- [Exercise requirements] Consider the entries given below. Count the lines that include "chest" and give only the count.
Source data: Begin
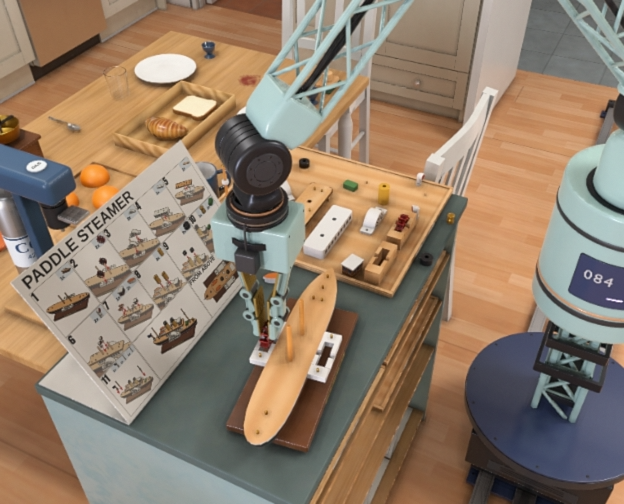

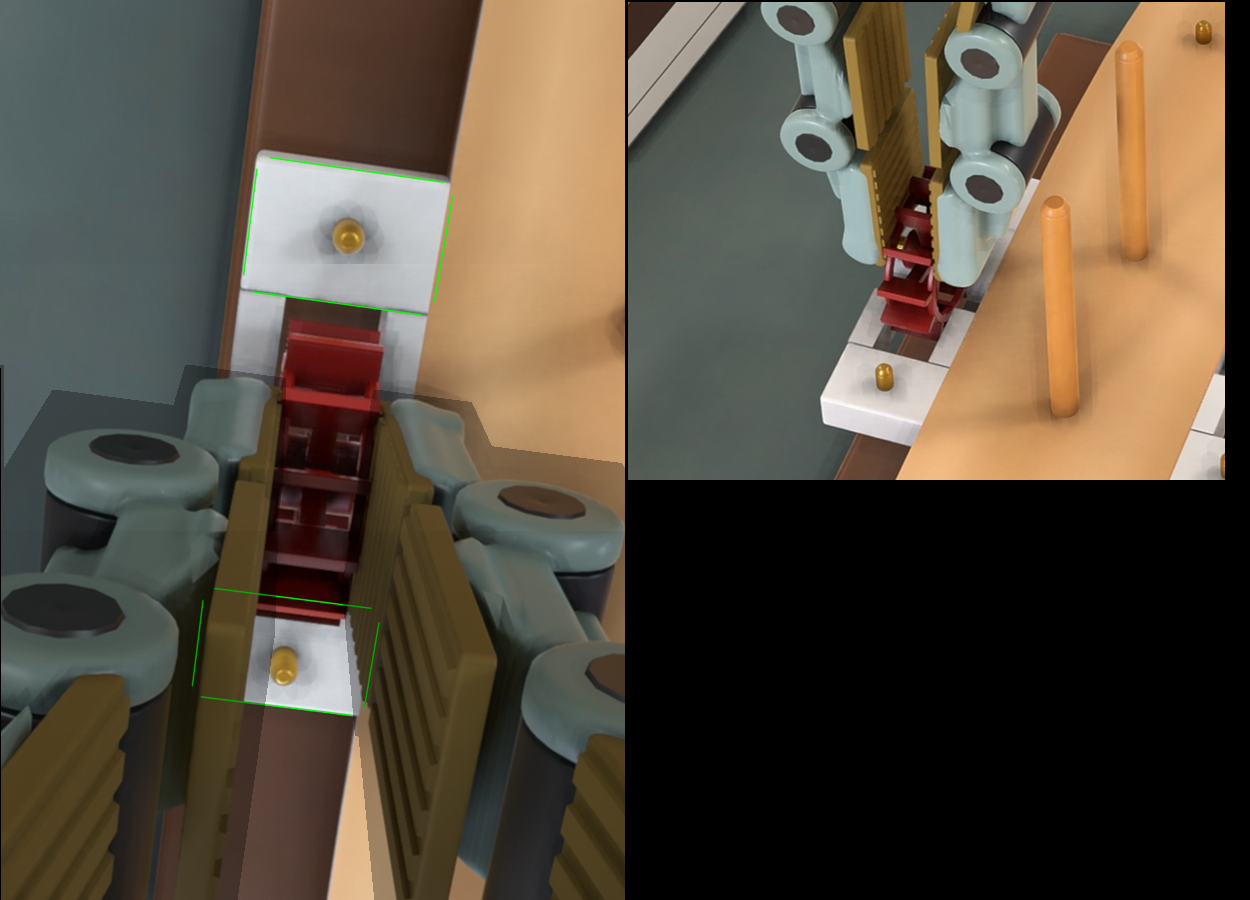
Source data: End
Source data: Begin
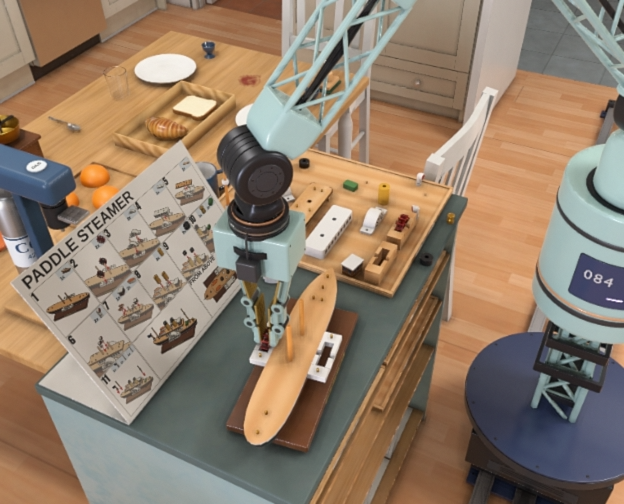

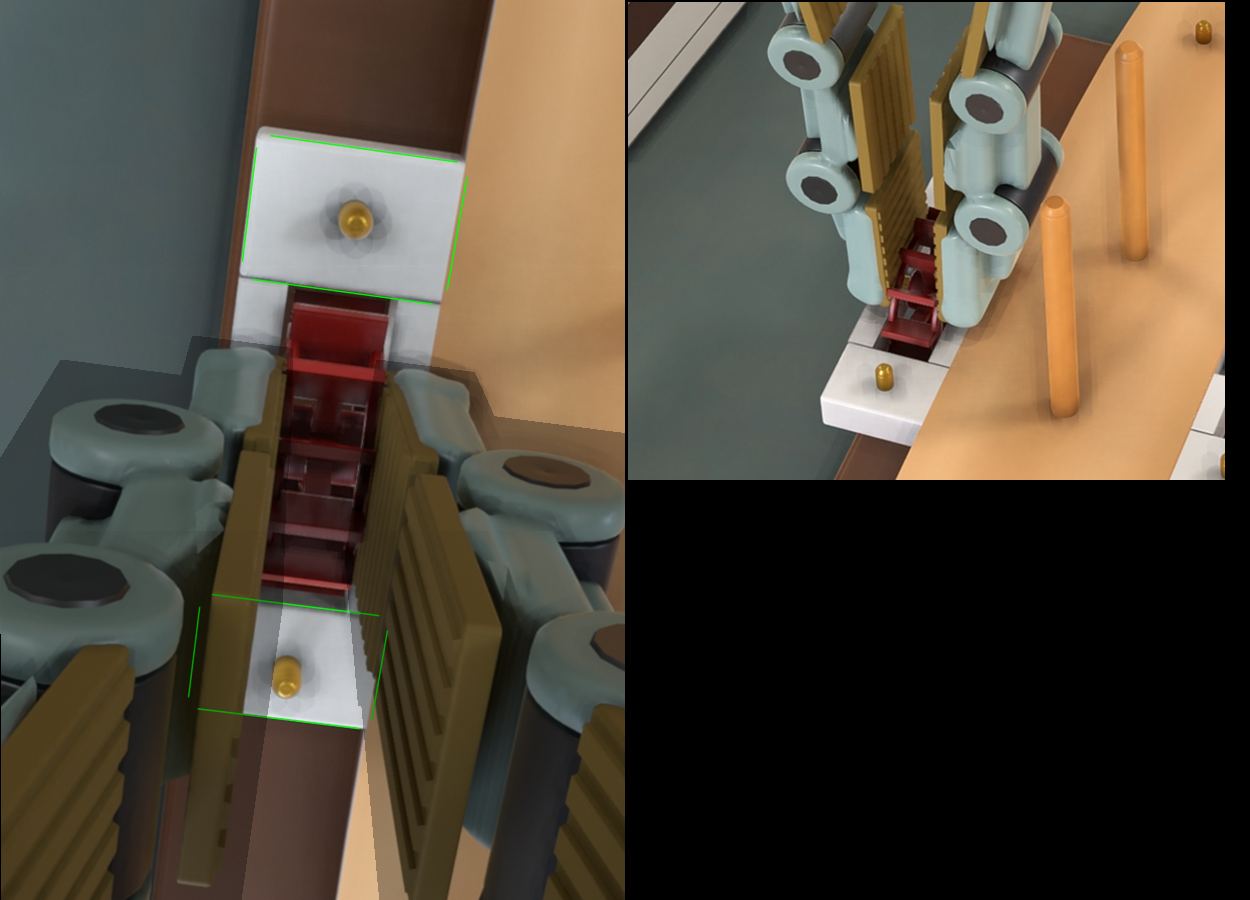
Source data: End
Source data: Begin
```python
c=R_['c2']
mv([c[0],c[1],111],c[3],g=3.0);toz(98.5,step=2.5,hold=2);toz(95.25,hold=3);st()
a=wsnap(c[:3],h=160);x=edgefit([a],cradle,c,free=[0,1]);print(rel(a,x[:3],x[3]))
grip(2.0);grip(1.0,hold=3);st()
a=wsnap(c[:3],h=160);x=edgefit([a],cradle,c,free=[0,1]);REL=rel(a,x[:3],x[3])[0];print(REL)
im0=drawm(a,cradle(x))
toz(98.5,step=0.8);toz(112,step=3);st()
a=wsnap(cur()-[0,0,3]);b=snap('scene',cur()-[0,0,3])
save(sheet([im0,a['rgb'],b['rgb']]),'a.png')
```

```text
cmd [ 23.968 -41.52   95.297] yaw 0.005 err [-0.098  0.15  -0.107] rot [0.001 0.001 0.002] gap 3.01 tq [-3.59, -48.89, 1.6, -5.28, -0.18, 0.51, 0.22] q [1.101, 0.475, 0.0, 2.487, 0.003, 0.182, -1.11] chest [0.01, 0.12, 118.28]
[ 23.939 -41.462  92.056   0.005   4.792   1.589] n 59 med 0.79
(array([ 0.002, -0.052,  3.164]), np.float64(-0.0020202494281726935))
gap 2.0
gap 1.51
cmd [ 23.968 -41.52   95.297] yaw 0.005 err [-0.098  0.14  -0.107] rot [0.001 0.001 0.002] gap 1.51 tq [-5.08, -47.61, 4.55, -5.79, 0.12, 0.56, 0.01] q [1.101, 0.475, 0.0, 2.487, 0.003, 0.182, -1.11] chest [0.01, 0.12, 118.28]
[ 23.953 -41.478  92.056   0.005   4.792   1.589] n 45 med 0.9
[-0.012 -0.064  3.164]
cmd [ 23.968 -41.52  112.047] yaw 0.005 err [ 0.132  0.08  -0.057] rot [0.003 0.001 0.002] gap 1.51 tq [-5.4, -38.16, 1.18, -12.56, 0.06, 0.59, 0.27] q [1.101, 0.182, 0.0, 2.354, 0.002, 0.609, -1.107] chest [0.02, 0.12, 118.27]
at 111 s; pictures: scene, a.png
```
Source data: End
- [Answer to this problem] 3